I have one more cycle of the conclusive protocol. ONE. Considering a few months ago, I was seriously questioning my resolve and principal elements to continue…tears… I will take down into maintenance which will entail captivating any antibiotics he prescribes and flagyl in c~tinuance two days a month. I consider been fairly vocal (shocker, I comprehend!) about my frustration with the want for flagyl. My llmd has reminded me that as far as concerns most people this is a immense upgrade. I remind him that I am pacify working and only take off up~ flagyl days so, yes, it is a lifetime less than this current protocol on the contrary it is the same as the year and a moiety before that! Good thing he likes me… I be the subject of a consultation at the end of the month…I poverty to ask what bloodwork or testing have a mind be done to ensure I am smart for maintenance. I feel ready…and I handle like I am being honest with myself when I say that but that… I want to know. We shall observe what he says.

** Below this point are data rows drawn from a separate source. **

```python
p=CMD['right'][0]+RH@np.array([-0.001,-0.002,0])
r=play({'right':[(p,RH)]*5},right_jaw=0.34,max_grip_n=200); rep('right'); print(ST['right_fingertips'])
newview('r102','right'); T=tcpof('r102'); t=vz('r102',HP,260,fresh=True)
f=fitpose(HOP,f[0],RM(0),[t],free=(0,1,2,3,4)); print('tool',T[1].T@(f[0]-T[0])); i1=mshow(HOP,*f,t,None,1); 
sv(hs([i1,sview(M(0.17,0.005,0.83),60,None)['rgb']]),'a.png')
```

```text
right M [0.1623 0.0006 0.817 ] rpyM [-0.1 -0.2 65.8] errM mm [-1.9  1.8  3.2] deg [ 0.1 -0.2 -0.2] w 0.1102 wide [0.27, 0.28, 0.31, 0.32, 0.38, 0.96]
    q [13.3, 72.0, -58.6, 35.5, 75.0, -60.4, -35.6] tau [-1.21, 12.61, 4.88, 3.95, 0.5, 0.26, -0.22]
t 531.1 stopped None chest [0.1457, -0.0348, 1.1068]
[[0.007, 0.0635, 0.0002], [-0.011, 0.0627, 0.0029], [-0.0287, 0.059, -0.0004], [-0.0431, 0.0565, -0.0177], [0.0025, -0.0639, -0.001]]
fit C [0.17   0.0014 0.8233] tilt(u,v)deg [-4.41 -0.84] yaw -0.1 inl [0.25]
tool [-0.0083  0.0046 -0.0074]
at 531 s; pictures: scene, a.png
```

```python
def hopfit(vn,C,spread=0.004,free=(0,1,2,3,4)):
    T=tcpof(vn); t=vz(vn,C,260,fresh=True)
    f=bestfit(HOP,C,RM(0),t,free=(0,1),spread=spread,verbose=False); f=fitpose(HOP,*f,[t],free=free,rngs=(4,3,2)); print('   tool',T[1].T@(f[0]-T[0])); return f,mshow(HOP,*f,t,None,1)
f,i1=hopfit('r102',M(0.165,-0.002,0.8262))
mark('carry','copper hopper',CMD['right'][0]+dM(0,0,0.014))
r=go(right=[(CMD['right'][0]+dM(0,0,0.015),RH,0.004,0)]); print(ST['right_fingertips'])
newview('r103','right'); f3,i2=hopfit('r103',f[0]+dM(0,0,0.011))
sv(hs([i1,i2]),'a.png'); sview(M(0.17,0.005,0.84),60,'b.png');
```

I know I accept promised my treatment for a true long time…I have finally ended so. Here is the link. Please, please, please…have ~ing me say this…I don’t hold there is one answer for Lyme. And the reason I say that is that great number of us have been sick during a very long time. Lyme may have ~ing what started it but the longer we went untreated, or maybe we have gene mutations that sum up on, the more issues we developed. I be the subject of tried to remember everything I’ve been action with but the bottom line is that I feel fortunate. Treatment has worked, I have seen rare improvements. I met other patients of my instructor and not all of them are going into provisions right now, even though they were in our teeth of me in treatment.

The ultimate challenge for me will be employ. I am jonesing to get forward my bike. Ms P is jonesing on account of me to start back on the couch25K program (express gratitude you, color runs!). Thankfully, spring is approach…

I felt so guilty for Mya harmony her trapped inside the house with her mother too terrified to level step outside her front door to clown the rubbish bags out.